Le deuxième problème est un tout petit peu plus compliqué. Si être Français, c’est parler Français, alors que fait-on de ces régions où le Français est encore aujourd’hui vécu comme une verrue jacobine imposée contre les appartenances locales? une langue étrangère qui a supplanté la langue régionale par la force? Ce sentiment est particulièrement vécu en Alsace ou en Corse. Mais en grattant un peu, on ne tarderait pas à voir les Bretons, les Flamands, les Niçois, les Occitans grossir les rangs de ceux qui considèrent que, au vu de la définition macronienne, leur appartenance au peuple français est éminemment contestable.

Car si l’on dépasse la mythologie habituelle, on sait bien que la Nation française, comme dit Macron, s’est fondée sur une expansion militaire continue de la tribu franque et de ses héritiers. Cette expansion tumultueuse a duré des siècles. Elle a fluctué. Il fut une époque où elle courait jusqu’au Rhin. Il fut d’autres époques où elle se réduisait à un domaine royal quasi-confidentiel. On peut dire qu’en 2017, la France vit un étiage plutôt haut de sa superficie historique.

Mais en aucun cas cette unité ne s’est constituée par la langue. Si le Breton se sent français, c’est d’abord par l’adhésion à un projet politique républicain, certainement pas à un projet culturel ou linguistique. Disons même que, pour les Bretons, les Alsaciens, les Corses, la langue française est un obstacle à l’identité française beaucoup plus qu’un soutien.

Les racines aristocratiques de la Nation selon Macron

Lorsque Macron dit que la langue est au fondement de notre sentiment national, il exprime en revanche une vérité profonde: celle d’une caste technocratique, héritière de l’aristocratie d’Ancien Régime, qui règne par la langue et croit à la toute-puissance de celle-ci. Macron, comme beaucoup de ses semblables, se sent français par la langue et non par la volonté, comme un aristocrate russe trouvait normal de parler le français quand le russe était la langue des manants. Et c’est bien cela, la nation française selon Macron: un héritage aristocratique où le partage d’un projet politique n’a pas sa place.
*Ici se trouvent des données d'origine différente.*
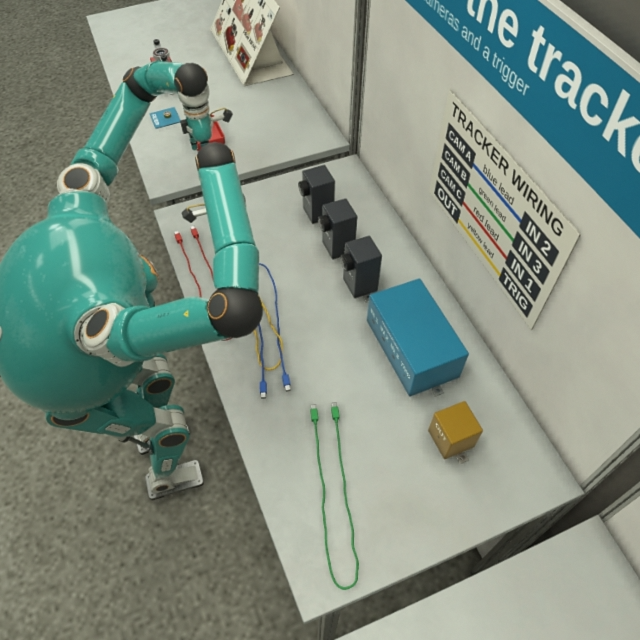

Il faut n’avoir rien compris aux réalités régionales françaises pour croire que le ferment de la nation française est culturel. Combien de régions non francophones sont-elles devenues françaises par l’adhésion consentie plus ou moins spontanément à un projet politique commun? une majorité bien sûr. Et souvent, il leur a fallu accepter la mort dans l’âme l’éradication brutale de leur langue régionale par l’école publique, pour adhérer à ce projet.